Sustainability sits at the core of World Expeditions’ adventure itineraries that take travellers off the beaten track to places such as Nepal. “We’ve thought about every aspect of what our impact would be in that environment and we’ve minimised those,” chief executive Sue Badyari says. “It’s impossible to say you’ll have no impact but when you look at the other side of the coin, which is lodge and teahouse trekking where they’re burning wood and there are still issues around waste (then) it’s a completely sustainable proposition for travellers.”

Eco-friendly measures include incinerating waste (in a portable device designed by mountaineer Tim Macartney-Snape), reducing plastic usage, improving porter and animal welfare, and introducing a voluntary litter collection program that will be extended to school groups next year.

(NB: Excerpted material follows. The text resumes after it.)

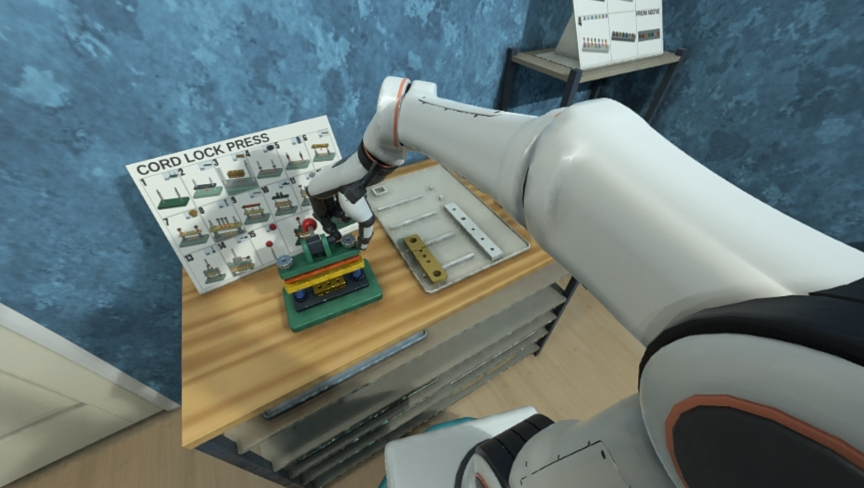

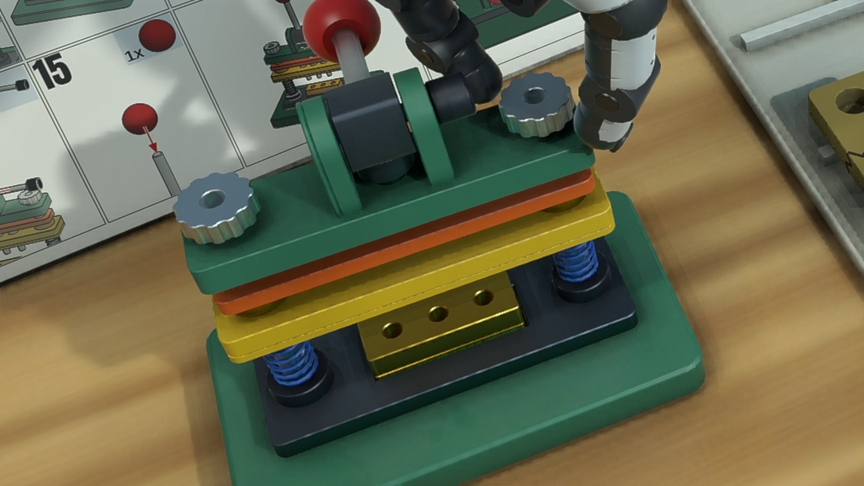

Closer to home, the company’s semi-permanent Larapinta Trail campsites have won eco-tour­ism gongs at the Nor­thern Territory’s tour­ism awards, the Brolga. The environmental benefit of the semi-permanent structures, an initiative developed in conjunction with tradi­tional owners, is better management of greywater and waste. A fourth eco-campsite, at Rocky Bar Gap near Mount Sonder, will open on the trail next year.

World Expeditions is embarking on an ambitious carbon-neutral project across its itineraries, which Badyari says will be analysed for carbon outputs and what the cost would be to mitigate that and build it into the cost of the trip. About 22 per cent of guests now opt to offset carbon emissions from their air travel when booking a trip. Badyari says the take-up is small “because carbon offsetting isn’t easy to understand”.

One of the easiest ways to travel more sustainably, Griffith’s Becken says, is to choose direct flights “instead of crazy detours because it gives you air points or because it’s cheaper”. She would like to see carbon emissions included on flight booking sites instead of having to track down a separate calculator. “Hopefully in the future they’re together and you can make a good decision,” she says. “Of course people want to feel good about their holiday. They want to do the right thing but they probably don’t have the time to do the research. We need to make it as easy as possible.”